A Cupid’s bow can be toned down with foundation. Trace prettier lipline with stick.

If you watch or read make-up tutorials or know something about beauty, you will immediately recognize how bizarre that statement is.

the first page for Google search results for "cupid's bow"

If you don’t, the Google results for “Cupid’s bow” speak for themselves. The image results are all positive portrayals. The page results include an article that claims that women with Cupid’s bows are more sensual than the “cold fish” women who don’t have them, Pinterest boards replete with admiration for the feature, one YouTube and two text tutorials on how to create the illusion of one (perhaps with the help of another result: a product specifically designed to enhance it), and even a whole beauty site named after the humble tubercle. The image I found was advising creating a “prettier lipline” by obscuring a Cupid’s bow with foundation while everyone else seems to be trying to play it up.

Although most people will try to say that beauty standards are based on things that “everyone knows” or that are “objective fact,” the only thing that is objective fact is just how arbitrary the basis for beauty standards can be. One person’s much-desired feature is another’s flaw to be “corrected.”

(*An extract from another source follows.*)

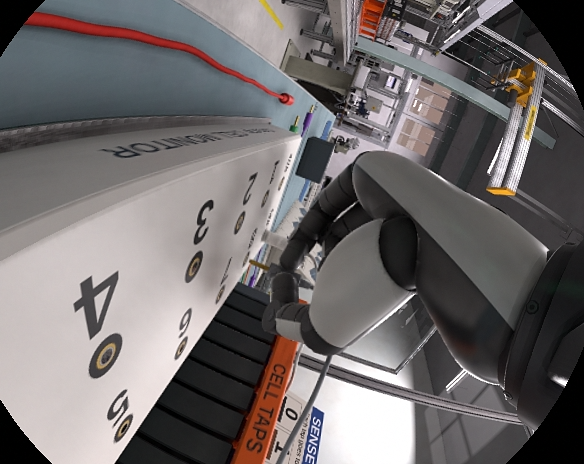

I have to admit I was especially annoyed because my Cupid’s bow is one of my few features about which I feel unadulterated pride, since it seems to be almost universally sought-after. Stumbling on that image reminded me that there is no such thing as an unchanging and universal standard of beauty for even a single, specific facial feature. Self-confidence based on ever-shifting societal standards of beauty, then, is fragile by definition as well as a reinforcement of beauty standards as a whole — and who would want that?

Certainly not me. I can carry on liking my Cupid’s bow just as I like other visual features of mine rather than thinking of it as some kind of special, socially-blessed bit that somehow elevates my status.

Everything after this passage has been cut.